Le 16 avril 2017 aura lieu le référendum sur la réforme constitutionnelle proposée par le parti du président Recep Tayyip Erdogan, l’AKP. Cette révision constitutionnelle vise à élargir considérablement les pouvoirs du président, lui permettant notamment de nommer et révoquer les ministres, d’intervenir dans le fonctionnement de la justice, de promulguer des décrets et de déclarer l’état d’urgence.
La victoire du oui au référendum donnerait aussi la possibilité à Erdogan de rester au pouvoir jusqu’en 2029. Pour rappel, il a été premier ministre de Turquie entre 2003 et 2014 avant de se faire élire président la même année.
Fuite en avant autoritaire
Dans le même temps, le gouvernement de l’AKP continue sa fuite en avant autoritaire et répressive contre les populations kurdes, démocrates, progressistes, et la société civile dans son ensemble. Cette évolution s’est accélérée depuis la tentative manquée de coup d’Etat du 15 juillet 2016 menée par une fraction de l’armée alliée au mouvement réactionnaire Gulleniste. Les manifestations du caractère antidémocratique du régime turc sont multiples: emprisonnement de plusieurs parlementaires, fermeture de très nombreux titres de presse et répression contre les journalistes critiques, mise sous tutelle administrative de localités du Kurdistan, exclusion de plus de 100 000 personnes de la fonction publique depuis mi-juillet, en particulier des syndicalistes et des universitaires signataires d’une pétition pour la paix. A cela, il faut ajouter la mort d’environ 2000 personnes et la destruction de quartiers entiers dans le sud-est de la Turquie, dont la population est majoritairement kurde, dans les derniers 18 mois à la suite d’opérations de sécurité du gouvernement. 500 000 personnes ont dû quitter leurs foyers à cause des destructions massives et de graves violations des droits de l’homme de la part des forces armées du gouvernement turc.
Pérenniser la répression
Dans ce cadre, le projet de nouvelle constitution a pour objectif de renforcer et de pérenniser cette répression autour d’une hyper-présidentialisation des institutions. Le président Erdogan affirme dans ses meetings que celles et ceux qui soutiennent le non veulent diviser le pays, portent atteinte au drapeau de la nation et sont des terroristes, comme le PKK. «Les organisations terroristes font en chœur campagne pour le non», a enfoncé le Premier ministre turc Binali Yildirim.

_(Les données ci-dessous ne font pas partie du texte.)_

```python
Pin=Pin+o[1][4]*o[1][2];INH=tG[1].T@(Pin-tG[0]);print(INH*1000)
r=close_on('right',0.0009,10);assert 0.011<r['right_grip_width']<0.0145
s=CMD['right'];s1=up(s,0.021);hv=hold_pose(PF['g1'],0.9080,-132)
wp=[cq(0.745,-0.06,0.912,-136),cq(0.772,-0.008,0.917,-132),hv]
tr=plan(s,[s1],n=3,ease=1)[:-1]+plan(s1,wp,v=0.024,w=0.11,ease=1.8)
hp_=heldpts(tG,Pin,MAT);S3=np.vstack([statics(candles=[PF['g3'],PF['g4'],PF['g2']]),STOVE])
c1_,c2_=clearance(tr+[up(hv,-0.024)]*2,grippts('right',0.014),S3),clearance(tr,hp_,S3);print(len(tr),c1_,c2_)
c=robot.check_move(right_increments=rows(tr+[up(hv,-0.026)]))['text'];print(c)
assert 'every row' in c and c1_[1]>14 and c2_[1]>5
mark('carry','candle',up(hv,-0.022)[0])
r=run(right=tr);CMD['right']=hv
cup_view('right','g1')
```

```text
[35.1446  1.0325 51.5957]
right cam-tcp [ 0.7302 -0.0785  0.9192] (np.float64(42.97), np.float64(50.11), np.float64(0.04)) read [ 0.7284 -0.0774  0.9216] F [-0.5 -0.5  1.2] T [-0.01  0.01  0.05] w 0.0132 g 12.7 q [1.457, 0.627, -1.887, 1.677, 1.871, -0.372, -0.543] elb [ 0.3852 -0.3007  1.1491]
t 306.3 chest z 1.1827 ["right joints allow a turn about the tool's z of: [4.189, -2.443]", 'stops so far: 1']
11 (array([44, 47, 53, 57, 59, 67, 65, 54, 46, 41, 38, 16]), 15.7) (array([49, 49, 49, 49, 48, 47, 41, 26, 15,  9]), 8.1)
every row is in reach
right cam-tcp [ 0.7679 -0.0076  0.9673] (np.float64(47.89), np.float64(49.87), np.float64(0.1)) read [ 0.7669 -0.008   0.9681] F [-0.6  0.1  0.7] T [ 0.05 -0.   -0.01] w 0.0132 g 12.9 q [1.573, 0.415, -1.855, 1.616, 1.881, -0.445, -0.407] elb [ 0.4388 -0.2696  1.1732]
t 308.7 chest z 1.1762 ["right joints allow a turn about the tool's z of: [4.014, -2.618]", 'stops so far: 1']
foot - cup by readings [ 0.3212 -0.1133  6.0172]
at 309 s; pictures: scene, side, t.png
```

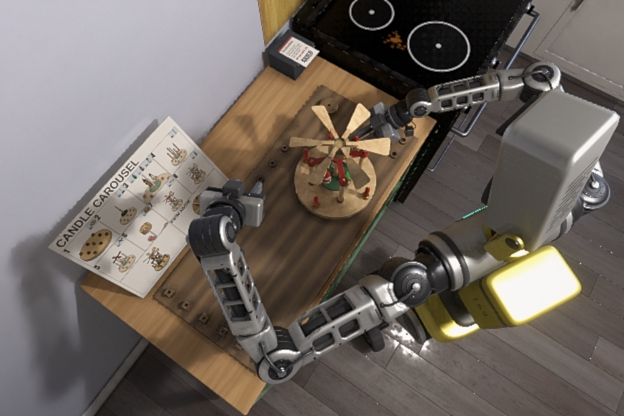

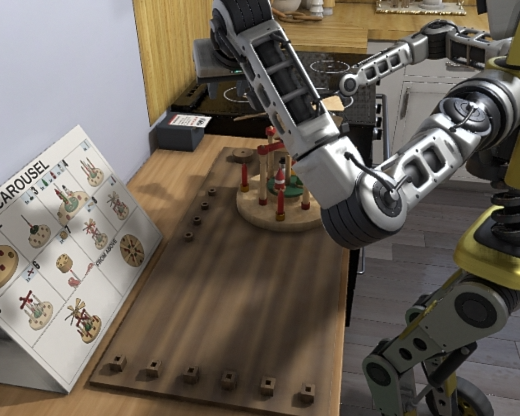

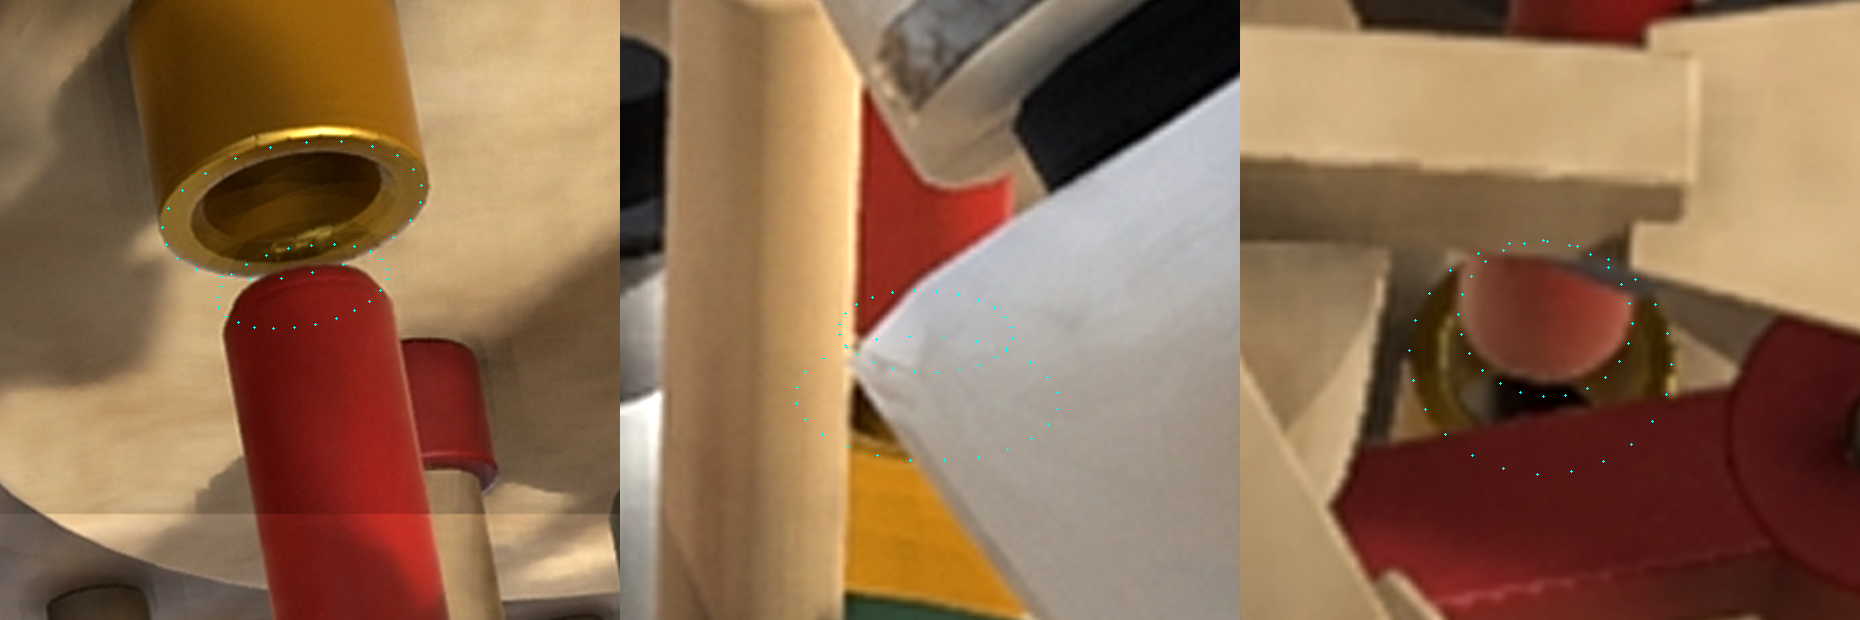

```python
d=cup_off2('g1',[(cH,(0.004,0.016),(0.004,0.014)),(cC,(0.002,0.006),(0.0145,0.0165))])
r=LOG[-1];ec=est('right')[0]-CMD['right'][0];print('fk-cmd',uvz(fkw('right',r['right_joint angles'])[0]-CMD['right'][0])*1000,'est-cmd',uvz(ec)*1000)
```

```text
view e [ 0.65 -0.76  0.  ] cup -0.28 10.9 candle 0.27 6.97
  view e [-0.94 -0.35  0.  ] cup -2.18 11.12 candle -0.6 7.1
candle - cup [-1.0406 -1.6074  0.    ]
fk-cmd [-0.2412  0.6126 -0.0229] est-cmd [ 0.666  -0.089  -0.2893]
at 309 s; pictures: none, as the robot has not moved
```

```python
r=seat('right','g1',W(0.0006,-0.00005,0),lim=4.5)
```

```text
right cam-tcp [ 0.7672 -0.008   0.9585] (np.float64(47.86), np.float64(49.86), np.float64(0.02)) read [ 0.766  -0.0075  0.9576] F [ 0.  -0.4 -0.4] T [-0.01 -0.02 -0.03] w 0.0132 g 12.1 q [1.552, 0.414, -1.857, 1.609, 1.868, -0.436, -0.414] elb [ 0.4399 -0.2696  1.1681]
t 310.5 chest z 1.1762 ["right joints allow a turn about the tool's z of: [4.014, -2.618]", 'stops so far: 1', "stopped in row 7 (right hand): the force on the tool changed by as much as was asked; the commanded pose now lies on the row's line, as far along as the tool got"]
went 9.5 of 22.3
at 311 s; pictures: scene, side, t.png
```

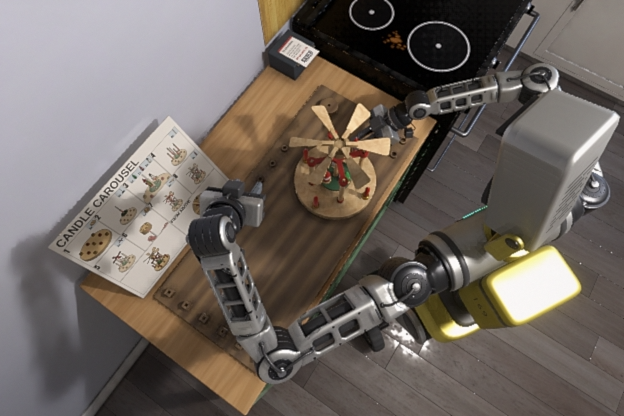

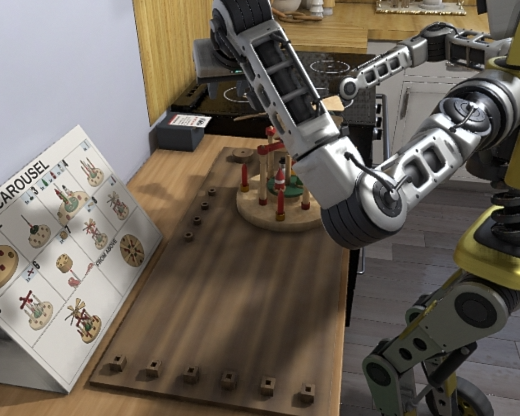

Face à cette situation, le camp du non est très fortement divisé au plan politique, rassemblant des républicains, des forces islamiques, kurdes, l’extrême gauche, l’extrême droite, diverses associations (professionnelles, écologistes…), des syndicats, etc. Chacune des composantes du non mène dès lors sa propre campagne avec une argumentation différente. Selon le camarade Uraz Aydin, membre de la section turque de la IVe Internationale et qui a souffert de la répression du gouvernement turc, «les pourcentages d’intentions de vote semblent assez proches, même si chaque institut de sondage privilégie le oui ou le non selon sa position politique. Toutefois la possibilité d’une victoire du non est cette fois-ci bien réelle, principalement en raison de la crise de l’extrême droite».
Dans cette perspective, la lutte pour le non est une bataille décisive pour l’avenir de la Turquie. Une victoire du non ne mettrait pas complètement un terme aux politiques autoritaires et antisociales des autorités turques. Elle ouvrirait néanmoins une brèche dans l’édifice du gouvernement de l’AKP et du sultan Erdogan et redonnerait de l’espoir à toutes les composantes de la société qui se battent pour un avenir meilleur.